Michael Allen

Personal information
- Full name: Michael Henry John Allen
- Born: 7 January 1933 Bedford, England
- Died: 6 October 1995 (aged 62) Lancaster, England
- Batting: Right-handed
- Bowling: Slow left-arm orthodox

Domestic team information
- 1956–1963: Northamptonshire
- 1964–1966: Derbyshire
- FC debut: 23 May 1956 Northants v Worcestershire
- Last FC: 6 July 1966 Derbyshire v Oxford University
- LA debut: 28 April 1965 Derbyshire v Essex
- Last LA: 21 May 1966 Derbyshire v Essex

Career statistics
| Competition | First-class | List A |
| Matches | 193 | 2 |
| Runs scored | 1,418 | 4 |
| Batting average | 9.91 | 4.00 |
| 100s/50s | 0/2 | 0/0 |
| Top score | 59 | 4* |
| Balls bowled | 29,218 | 94 |
| Wickets | 500 | 1 |
| Bowling average | 22.43 | 63.00 |
| 5 wickets in innings | 25 | 0 |
| 10 wickets in match | 3 | 0 |
| Best bowling | 8/48 | 1/34 |
| Catches/stumpings | 171/– | 0/– |
- Source: CricketArchive (subscription required), 12 June 2021

= Michael Allen (cricketer) =

English cricketer

Michael Henry John Allen (7 January 1933 – 6 October 1995) was an English cricketer who played for Northamptonshire from 1956 to 1963 and Derbyshire from 1964 to 1966.
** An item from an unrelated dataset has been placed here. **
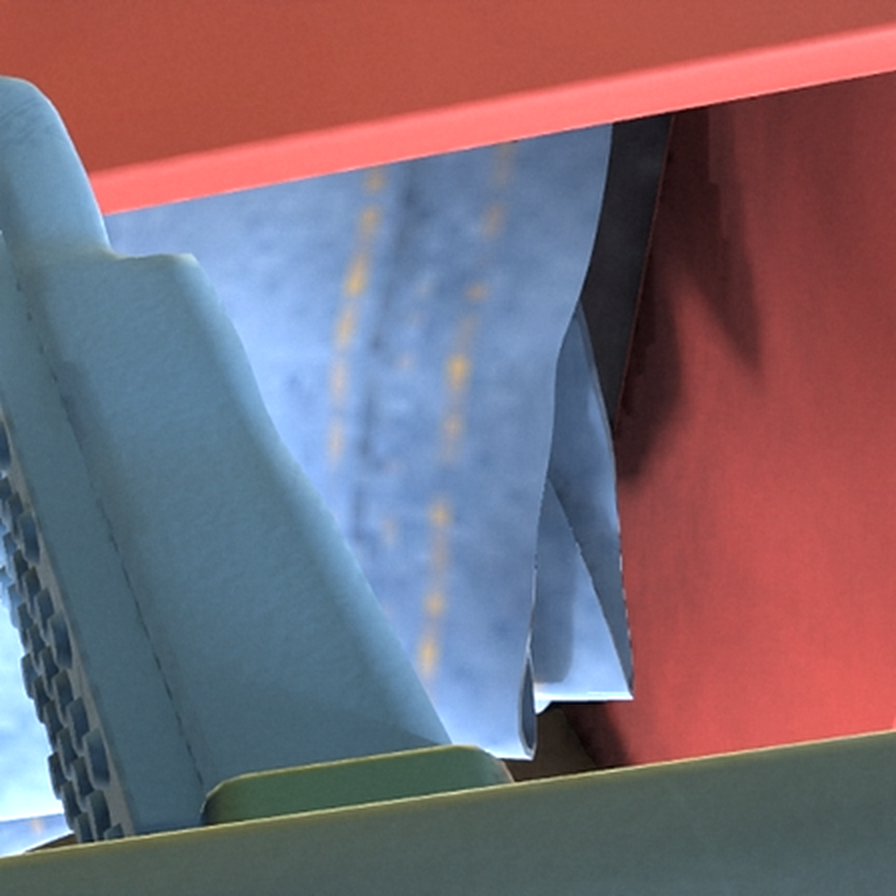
Allen was born in Bedford and attended Bedford School. A right-handed batsman and a left-arm slow bowler, he started his cricket career at Northamptonshire, who finished in fourth position in the County Championship in his debut season, 1956. Allen debuted against Worcestershire in May and played in more than half the matches in the season. In 1957, Allen moved into a regular first-team place and finished high in the bowling averages, as Northamptonshire finished second in the County Championship table.

During the early part of 1958, Allen played two matches for Marylebone Cricket Club. He played for Northamptonshire throughout the 1958 County Championship season, where, once again, the team played strongly, finishing in fourth position in the table. In 1959, with the emergence of the leg-spin bowler Peter Watts, he played less often in the first team.
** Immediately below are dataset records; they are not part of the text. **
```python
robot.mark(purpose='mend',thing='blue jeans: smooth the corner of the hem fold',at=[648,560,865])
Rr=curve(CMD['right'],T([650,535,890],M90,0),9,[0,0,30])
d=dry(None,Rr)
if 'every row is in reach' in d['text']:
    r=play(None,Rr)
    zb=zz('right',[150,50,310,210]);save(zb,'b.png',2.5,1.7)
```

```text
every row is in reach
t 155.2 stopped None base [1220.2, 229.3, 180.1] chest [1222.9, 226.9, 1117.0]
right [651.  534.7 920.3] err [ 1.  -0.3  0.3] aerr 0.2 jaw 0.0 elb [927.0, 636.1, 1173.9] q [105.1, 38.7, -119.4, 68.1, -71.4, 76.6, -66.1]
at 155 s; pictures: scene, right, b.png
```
The retirement of the spin bowlers George Tribe at the end of the 1959 season and Jack Manning in 1960 gave Allen more opportunities and he played consistently for Northamptonshire until the end of the 1963 season. Northamptonshire finished seventh in the 1963 County Championship table.

Allen moved to Derbyshire for the opening of the 1964 season, debuting against Glamorgan in a rain-affected match. Wisden credited Allen as a factor in Derbyshire's improvement that season from 17th and last to 12th place in the Championship. He represented Derbyshire for two more years, before quitting first-class cricket to join an engineering company in Derby.

Allen was a consistent bowler, accruing five-wicket bowling hauls in eight individual seasons, and securing ten wickets in an individual match three times. He was a lower-order batsman during his Northamptonshire career, switching to the tailend on occasion while playing for Derbyshire.

Allen died at Lancaster on 6 October 1995 aged 62.